Quizá pensemos que la disyuntiva planteada sea innecesaria. “Aplaudimos porque valoramos”, objetará quien no se encuentre cómodo con la pregunta. No te quedes aquí. Te reto a ver cómo el aplauso (hoy en forma de clics, likes o visualizaciones) y la valoración se excluyen.
Aplaudimos al final de un espectáculo de entretenimiento o, por qué no, cuando alguien dice algo que nos hace vibrar por dentro (o publica algo que nos gusta). Sin embargo, el entretenimiento y la vibración desaparecen al extinguirse las últimas palmadas del público entregado. La vida sigue igual.
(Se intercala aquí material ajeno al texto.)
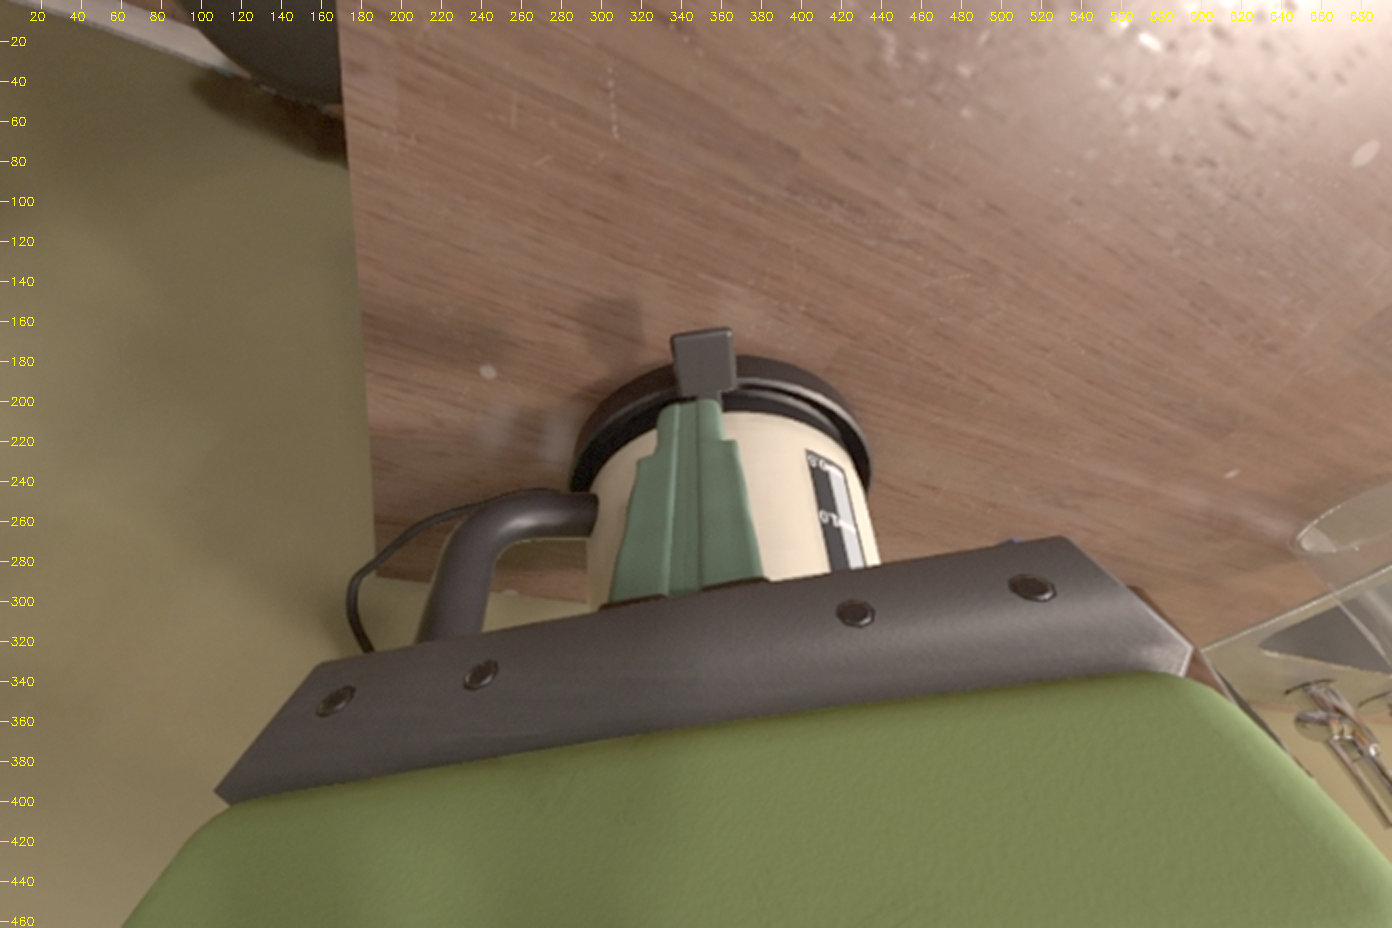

Por otra parte, hay historias, textos o vidas que arrancan de nosotros una admiración silenciosa mucho más elocuente que los ruidosos y desacompasados aplausos. Algo que nos trabaja por dentro. Pensemos en grandes santos a los que la lectura, combinada con tiempos de silencio orante, les hizo virar el rumbo. Lo que valoramos nos impulsa a cambiar. Se convierte en brújula que guía nuestras decisiones, empezando por las más cotidianas.
Lo que valoramos nos impulsa a cambiar.
La cultura del espectáculo, de la que participamos los cristianos y nuestras instituciones, puede estar detrás (sumándose a otras muchas causas) de la crisis de vocaciones en la Iglesia. Disfrutamos leyendo o escuchando testimonios de jóvenes que entregan su vida desde la vida religiosa o el sacerdocio, vibramos con historias de amor protagonizadas por matrimonios que pasan victoriosos por mil dificultades, nos emocionamos escuchando a personas que se desgastan por los más pobres… y además hacemos videos, documentales y publicaciones sobre ellos. Convertimos lo más valioso de la vida cristiana en productos de consumo ante los que aplaudir. Y quizá olvidamos que todos esos protagonistas, para llegar a vivir de verdad esas opciones, se han preguntado en el silencio y la soledad por lo que de verdad importa. El aplauso impulsa, pero solo lo que se valora hace perseverar, crecer y dar fruto.